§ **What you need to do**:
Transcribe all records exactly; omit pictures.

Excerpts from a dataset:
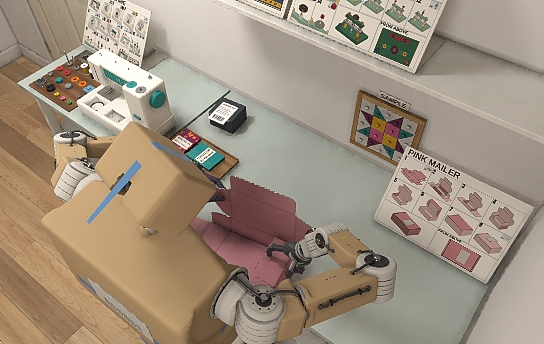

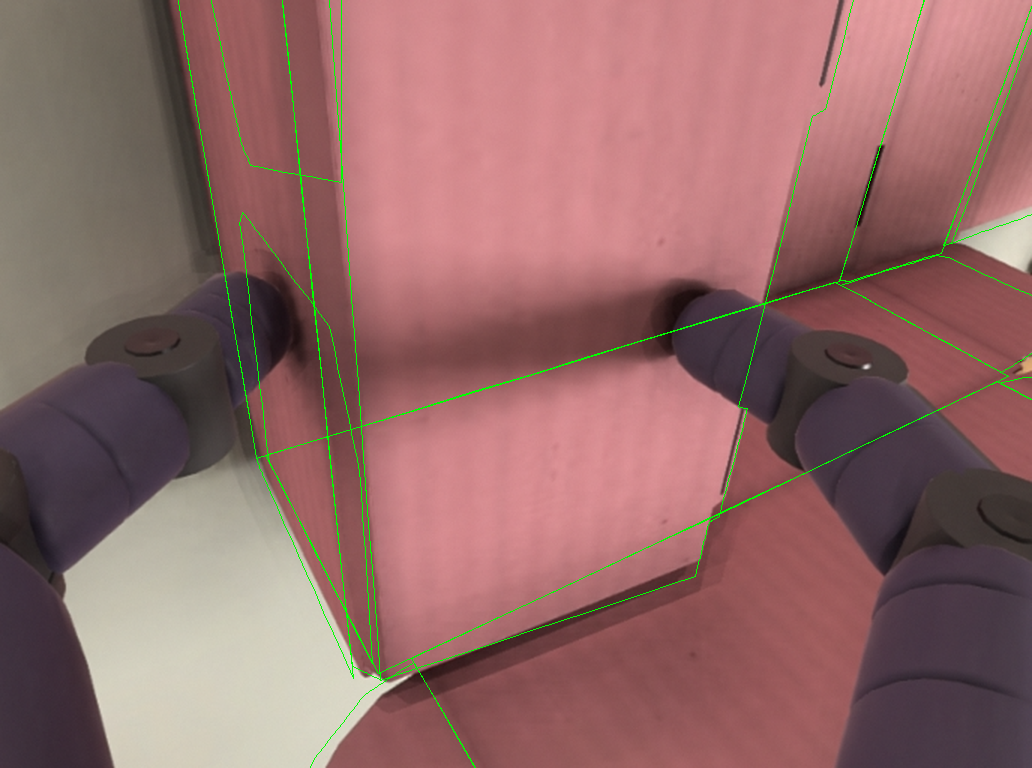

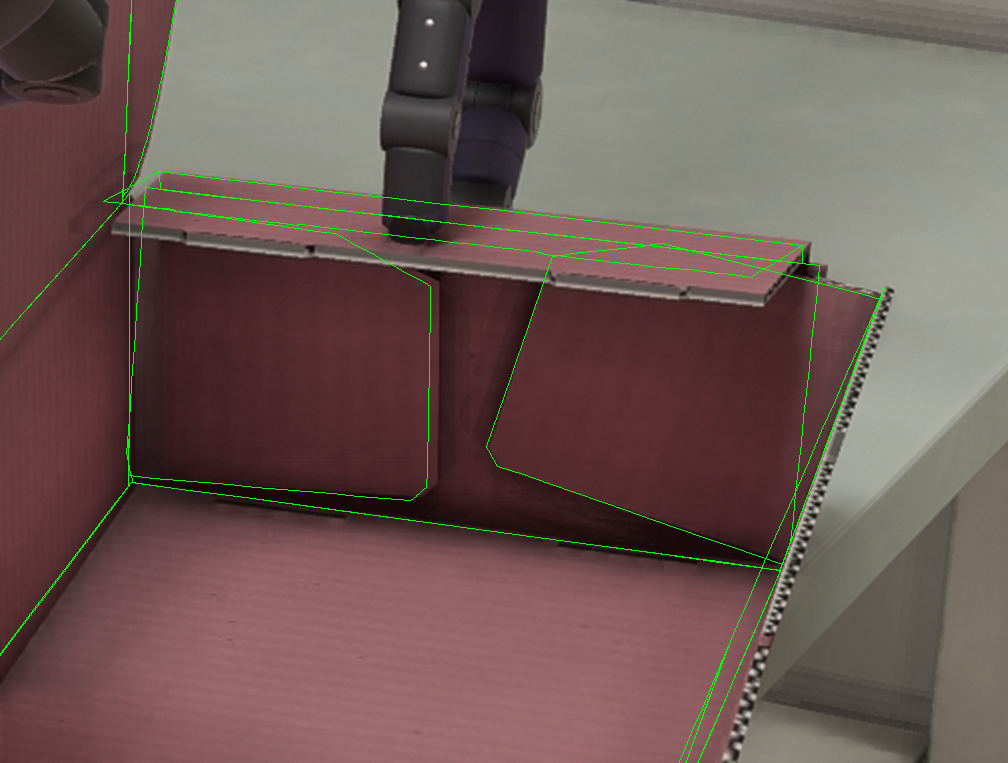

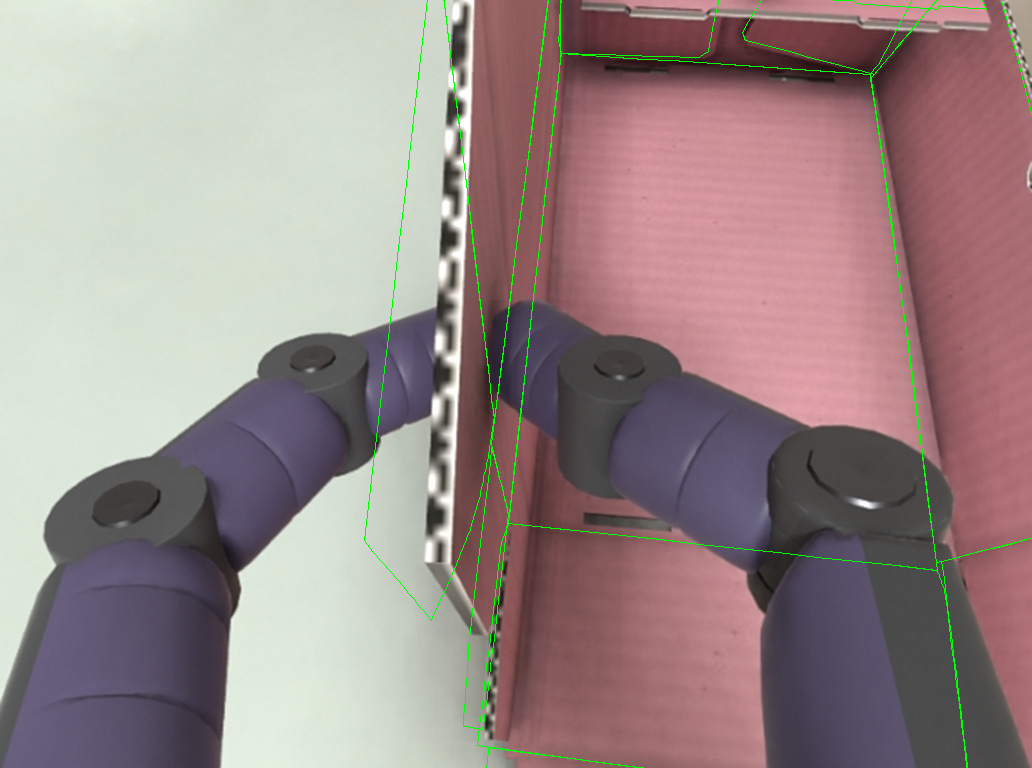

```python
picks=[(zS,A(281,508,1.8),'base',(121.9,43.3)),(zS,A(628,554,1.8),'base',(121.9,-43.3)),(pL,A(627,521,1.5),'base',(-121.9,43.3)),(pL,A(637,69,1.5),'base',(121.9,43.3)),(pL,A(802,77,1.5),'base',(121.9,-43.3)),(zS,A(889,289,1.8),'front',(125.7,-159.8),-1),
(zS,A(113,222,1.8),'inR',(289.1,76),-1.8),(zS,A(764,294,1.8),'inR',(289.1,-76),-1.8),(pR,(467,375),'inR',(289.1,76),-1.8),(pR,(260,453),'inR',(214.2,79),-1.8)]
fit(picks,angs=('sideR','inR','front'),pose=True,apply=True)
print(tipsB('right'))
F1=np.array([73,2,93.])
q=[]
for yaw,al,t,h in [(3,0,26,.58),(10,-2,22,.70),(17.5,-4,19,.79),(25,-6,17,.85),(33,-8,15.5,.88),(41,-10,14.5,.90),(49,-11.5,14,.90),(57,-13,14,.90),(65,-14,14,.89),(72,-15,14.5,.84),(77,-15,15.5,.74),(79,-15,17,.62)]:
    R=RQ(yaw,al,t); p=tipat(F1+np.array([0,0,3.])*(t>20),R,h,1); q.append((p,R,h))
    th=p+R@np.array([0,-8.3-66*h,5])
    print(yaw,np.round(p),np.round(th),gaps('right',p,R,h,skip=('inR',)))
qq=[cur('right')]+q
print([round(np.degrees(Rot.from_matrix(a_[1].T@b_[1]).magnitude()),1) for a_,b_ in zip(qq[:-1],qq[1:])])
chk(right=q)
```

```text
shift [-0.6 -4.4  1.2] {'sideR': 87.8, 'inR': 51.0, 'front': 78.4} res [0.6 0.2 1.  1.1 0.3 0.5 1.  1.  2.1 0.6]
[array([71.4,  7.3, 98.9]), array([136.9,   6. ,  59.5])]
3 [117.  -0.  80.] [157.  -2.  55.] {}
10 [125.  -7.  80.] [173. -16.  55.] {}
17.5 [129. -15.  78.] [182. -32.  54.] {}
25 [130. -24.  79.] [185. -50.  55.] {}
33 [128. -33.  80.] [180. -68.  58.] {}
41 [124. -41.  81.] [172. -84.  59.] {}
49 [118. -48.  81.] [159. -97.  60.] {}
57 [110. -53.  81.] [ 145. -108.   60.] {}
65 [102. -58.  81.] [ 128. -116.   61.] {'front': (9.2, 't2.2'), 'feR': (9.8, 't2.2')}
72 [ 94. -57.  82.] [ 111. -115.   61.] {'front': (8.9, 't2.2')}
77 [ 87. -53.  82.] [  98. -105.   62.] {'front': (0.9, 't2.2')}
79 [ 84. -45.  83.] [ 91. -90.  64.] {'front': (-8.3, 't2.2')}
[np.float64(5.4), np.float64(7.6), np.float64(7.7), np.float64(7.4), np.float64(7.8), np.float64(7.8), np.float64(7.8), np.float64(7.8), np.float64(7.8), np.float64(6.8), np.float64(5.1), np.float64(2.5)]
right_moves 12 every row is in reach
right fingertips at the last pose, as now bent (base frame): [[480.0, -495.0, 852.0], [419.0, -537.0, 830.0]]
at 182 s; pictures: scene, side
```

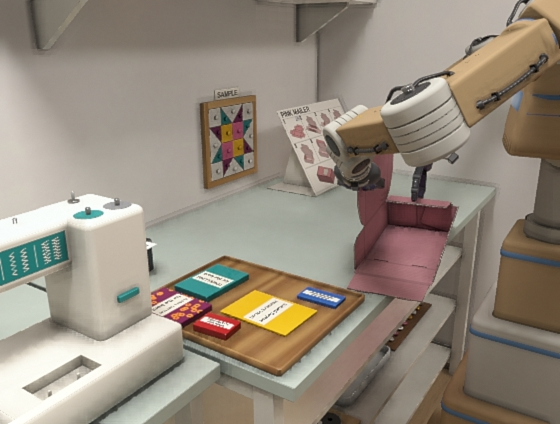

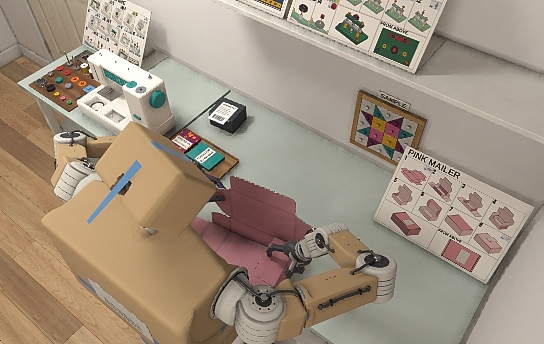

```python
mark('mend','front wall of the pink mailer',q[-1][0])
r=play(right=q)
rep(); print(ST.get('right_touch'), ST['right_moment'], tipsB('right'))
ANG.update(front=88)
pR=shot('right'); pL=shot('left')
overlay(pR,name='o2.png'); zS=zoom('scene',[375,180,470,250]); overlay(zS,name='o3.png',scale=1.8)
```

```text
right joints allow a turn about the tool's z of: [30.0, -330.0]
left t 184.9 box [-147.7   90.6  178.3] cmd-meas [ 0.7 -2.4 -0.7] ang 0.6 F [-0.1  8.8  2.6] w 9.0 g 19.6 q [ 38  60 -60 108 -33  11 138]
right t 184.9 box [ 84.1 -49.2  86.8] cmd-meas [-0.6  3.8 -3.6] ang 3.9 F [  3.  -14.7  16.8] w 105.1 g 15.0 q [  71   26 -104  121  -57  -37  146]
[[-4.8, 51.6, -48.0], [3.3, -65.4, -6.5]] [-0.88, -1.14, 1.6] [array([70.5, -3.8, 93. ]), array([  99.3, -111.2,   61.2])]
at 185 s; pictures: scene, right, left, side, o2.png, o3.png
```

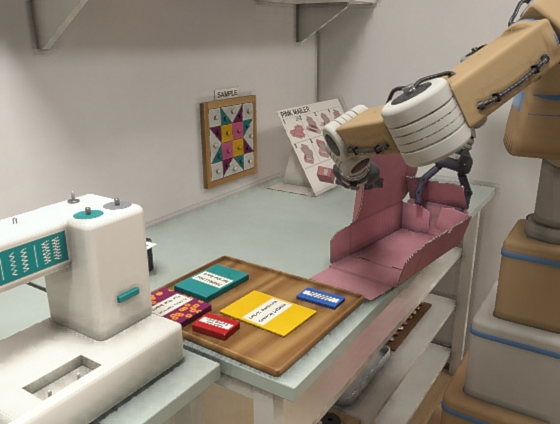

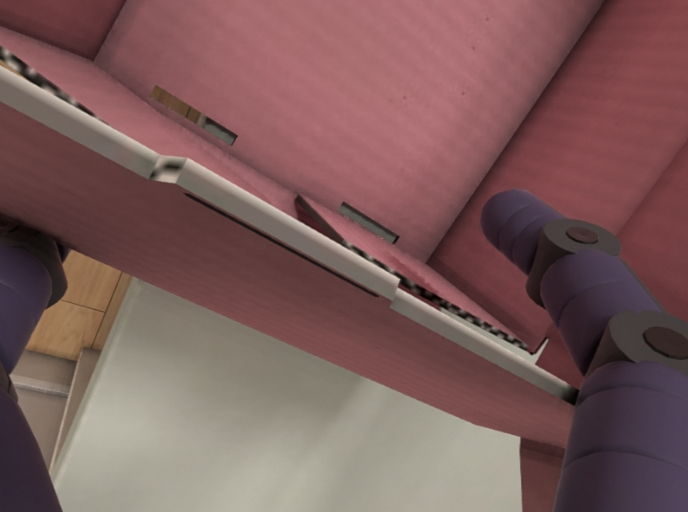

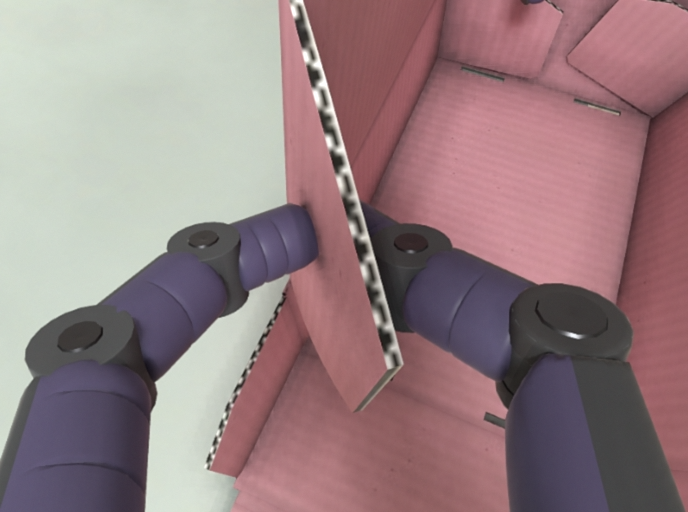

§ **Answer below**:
```python
picks=[(zS,A(281,508,1.8),'base',(121.9,43.3)),(zS,A(628,554,1.8),'base',(121.9,-43.3)),(pL,A(627,521,1.5),'base',(-121.9,43.3)),(pL,A(637,69,1.5),'base',(121.9,43.3)),(pL,A(802,77,1.5),'base',(121.9,-43.3)),(zS,A(889,289,1.8),'front',(125.7,-159.8),-1),
(zS,A(113,222,1.8),'inR',(289.1,76),-1.8),(zS,A(764,294,1.8),'inR',(289.1,-76),-1.8),(pR,(467,375),'inR',(289.1,76),-1.8),(pR,(260,453),'inR',(214.2,79),-1.8)]
fit(picks,angs=('sideR','inR','front'),pose=True,apply=True)
print(tipsB('right'))
F1=np.array([73,2,93.])
q=[]
for yaw,al,t,h in [(3,0,26,.58),(10,-2,22,.70),(17.5,-4,19,.79),(25,-6,17,.85),(33,-8,15.5,.88),(41,-10,14.5,.90),(49,-11.5,14,.90),(57,-13,14,.90),(65,-14,14,.89),(72,-15,14.5,.84),(77,-15,15.5,.74),(79,-15,17,.62)]:
    R=RQ(yaw,al,t); p=tipat(F1+np.array([0,0,3.])*(t>20),R,h,1); q.append((p,R,h))
    th=p+R@np.array([0,-8.3-66*h,5])
    print(yaw,np.round(p),np.round(th),gaps('right',p,R,h,skip=('inR',)))
qq=[cur('right')]+q
print([round(np.degrees(Rot.from_matrix(a_[1].T@b_[1]).magnitude()),1) for a_,b_ in zip(qq[:-1],qq[1:])])
chk(right=q)
```

```text
shift [-0.6 -4.4  1.2] {'sideR': 87.8, 'inR': 51.0, 'front': 78.4} res [0.6 0.2 1.  1.1 0.3 0.5 1.  1.  2.1 0.6]
[array([71.4,  7.3, 98.9]), array([136.9,   6. ,  59.5])]
3 [117.  -0.  80.] [157.  -2.  55.] {}
10 [125.  -7.  80.] [173. -16.  55.] {}
17.5 [129. -15.  78.] [182. -32.  54.] {}
25 [130. -24.  79.] [185. -50.  55.] {}
33 [128. -33.  80.] [180. -68.  58.] {}
41 [124. -41.  81.] [172. -84.  59.] {}
49 [118. -48.  81.] [159. -97.  60.] {}
57 [110. -53.  81.] [ 145. -108.   60.] {}
65 [102. -58.  81.] [ 128. -116.   61.] {'front': (9.2, 't2.2'), 'feR': (9.8, 't2.2')}
72 [ 94. -57.  82.] [ 111. -115.   61.] {'front': (8.9, 't2.2')}
77 [ 87. -53.  82.] [  98. -105.   62.] {'front': (0.9, 't2.2')}
79 [ 84. -45.  83.] [ 91. -90.  64.] {'front': (-8.3, 't2.2')}
[np.float64(5.4), np.float64(7.6), np.float64(7.7), np.float64(7.4), np.float64(7.8), np.float64(7.8), np.float64(7.8), np.float64(7.8), np.float64(7.8), np.float64(6.8), np.float64(5.1), np.float64(2.5)]
right_moves 12 every row is in reach
right fingertips at the last pose, as now bent (base frame): [[480.0, -495.0, 852.0], [419.0, -537.0, 830.0]]
at 182 s; pictures: scene, side
```



```python
mark('mend','front wall of the pink mailer',q[-1][0])
r=play(right=q)
rep(); print(ST.get('right_touch'), ST['right_moment'], tipsB('right'))
ANG.update(front=88)
pR=shot('right'); pL=shot('left')
overlay(pR,name='o2.png'); zS=zoom('scene',[375,180,470,250]); overlay(zS,name='o3.png',scale=1.8)
```

```text
right joints allow a turn about the tool's z of: [30.0, -330.0]
left t 184.9 box [-147.7   90.6  178.3] cmd-meas [ 0.7 -2.4 -0.7] ang 0.6 F [-0.1  8.8  2.6] w 9.0 g 19.6 q [ 38  60 -60 108 -33  11 138]
right t 184.9 box [ 84.1 -49.2  86.8] cmd-meas [-0.6  3.8 -3.6] ang 3.9 F [  3.  -14.7  16.8] w 105.1 g 15.0 q [  71   26 -104  121  -57  -37  146]
[[-4.8, 51.6, -48.0], [3.3, -65.4, -6.5]] [-0.88, -1.14, 1.6] [array([70.5, -3.8, 93. ]), array([  99.3, -111.2,   61.2])]
at 185 s; pictures: scene, right, left, side, o2.png, o3.png
```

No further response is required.